韋素心悲傷片刻,方自恢復,對林劍瀾苦澀的笑道:「見你總覺得似乎便見到了你的父親一般,竟然失態了。」
林劍瀾輕輕道:「十數年前,前輩可是喜好穿白衣麼?」
韋素心不知他為何有此一問,道:「即便現在,這喜好也未曾變過,一塵不染,『素心』之名便由此而來。」
林劍瀾頓了一下,方輕吟道:「白衣江上過,觀戰臨岸行。片身驚鴻影,斜刺出岫雲。鬥酒幸相邀,談笑論輸贏。常懷俠客志,今觀俠客行。未別問重聚,把盞憾長亭。」
韋素心面上表情複雜之至,感慨萬千,道:「這是……」
林劍瀾道:「這是從我父親詩集中所記,恐怕並不是憑空而做。」
韋素心道:「可能給我瞧瞧麼?」
林劍瀾苦笑了一聲道:「那日樹林中,大多都已隨著一把火灰飛煙滅了。」
韋素心慨歎良久道:「十幾年前,我常以俠客自居,到處遊歷,因常替困苦百姓出頭,得罪了官府和禦寇司裡面的人,不得不遠避北方,順便尋找志同道合之人。
「那時正值春花盛開,美景宜人,我出外遊覽卻碰到了十個仇家,當場便動起手來,周圍的遊客只被嚇的作鳥獸散,我雖不能打過他們十個,他們卻也佔不了便宜,打了兩三個時辰都久持不下。此時遊客中膽大的喊說要去找官差,被我那些仇家聽到,也怕粘惹官府多了是非,因此恨恨離去。

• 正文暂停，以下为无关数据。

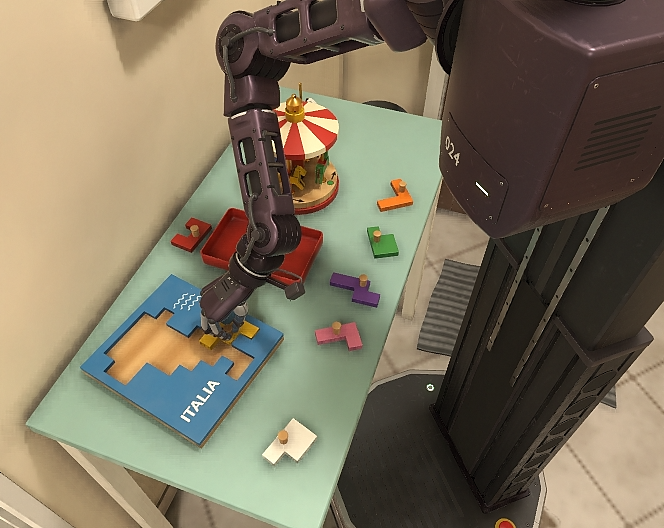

林劍瀾聽他敘述過往,心中疑道「十幾年前他既已與官府結怨,他的仇家怎麼又會懼怕官差?」
韋素心見他面有疑色,道:「實不相瞞,我當時已然投靠了徐公,頗受重用,他身邊一人為此對我頗為嫉妒,屢次在徐公面前害我,我不想因我二人之間有嫌隙影響大局,因此為了避他才以尋訪賢才之名四處遊歷,不想他不肯罷休,仍是派人尾隨,大有不除掉我誓不罷休之勢。」
林劍瀾點頭暗「這便難怪了,他們之間雖然不和,但卻都與當時的朝廷作對,自然不願在異地他鄉多生是非惹來官府中人。」
韋素心接著道:「見他們撤去,我也長噓一口氣,因為心知這樣耗下去,武功雖好,但是體力卻終究會耗盡,到時候難免會落入仇家之手。我待要重整心情,繼續遊覽,卻見眾人對我指指戳戳,避而遠之,我走到哪裡,哪裡的人便一哄而散,心中頓時大為不爽,遊興頓消。

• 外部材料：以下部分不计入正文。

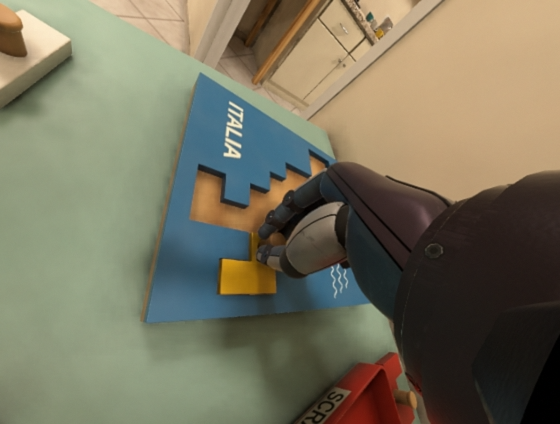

「正當我百無聊賴的自斟自飲之時,卻聽有人道:『有美酒為何獨飲?』,我一抬頭,卻看見一位年輕的公子攜眷站在我面前,那女子也是貌美如畫,彷彿不勝春風,輕輕依偎在那位公子肩上,看那位公子也是面目英挺,儒雅中又帶著一股通達之氣,同我一樣也是一身白衣,我一見便大起好感。
「那青年卻也不怪,自顧自的拿起我面前的酒杯一飲而盡,道:『相識即是有緣,在下林霄羽。適才見你力鬥十人,心中著實欽佩,頓生結識之心,』說罷咧嘴一笑,接道:『不知道我是不是冒昧了?』」
林劍瀾聽得韋素心終於道出「林霄羽」這個名字,心知那女子便是自己的母親,雖只有聊聊幾語描述,卻已鼻子一酸,聽的更加專注。
「我們坐在地上一直聊到傍晚,他似乎對武學頗有興趣,細談之下,才發現他雖是文人,可是竟對武道別有一番見地!我本來不慣於與人談論,見他不停探問,反而笑道:『你是文人,怎地對學武這般有興致?』他卻一笑道:『先生見地何故如此之狹?豈不聞筆硯乃案頭之劍盾、劍盾為江湖中筆硯?兩者本來相通,一根利筆之殺意不次於千把好劍;一套劍法之寫意也勝似幾卷行書!』
「這幾句話竟說的我無言對答,只好強道:『無論如何,你那只是紙上談兵。』他卻傲然道:『即如此,我拿一套書法,先生便拿剛剛對敵那十人的劍法,折兩隻桃花試對一番如何?』
「我聽了不禁哈哈大笑道:『你太小瞧於我,那對敵的劍法乃是我平生最為得意的劍法,怎地你一介書生便想用一套書法輕輕破去?即如此,就陪你玩玩!』我心中暗道:『也罷,今日給你些顏色,省得你特意的小瞧武林中人。』說罷,便折了兩隻桃花,均不到一尺,拿在手上。
「那年輕的女子只是婉約一笑,輕聲對我道:『我家相公並不會什麼內家功夫,還望大俠手上力道輕些。』
「我道:『這個自然,我們只是試驗一下招式而已,小姐不必擔心。』
「那女子展顏一笑,說不出的溫柔美麗,道:『那我便做個令官可好?我將發上的梨花摘下,梨花落下時,你們便開始。』
「我和林霄羽相視一笑,均點了點頭,那女子玉腕輕轉,將梨花從鬢邊摘下,中指一彈,將那梨花向上拋去,悠悠轉轉,憑借微風之力輕輕落在地上,卻聽林霄羽一聲『小心了』,他手中的桃枝便向我劃來,初時速度甚慢,略帶遲滯,我心中一笑不以為然,手腕一沉,便是一招『史海鉤沉』,向他那支桃花壓去,他卻並不在意,似乎完全沒有和我敵對之意,只是一筆一劃,雖然緩慢,卻一直未曾停頓,似乎是寫著一套行書,筆劃之間均有連意,互相照應,我的劍招竟無法突破,我才鄭重起來,真覺得這書生不可小覷。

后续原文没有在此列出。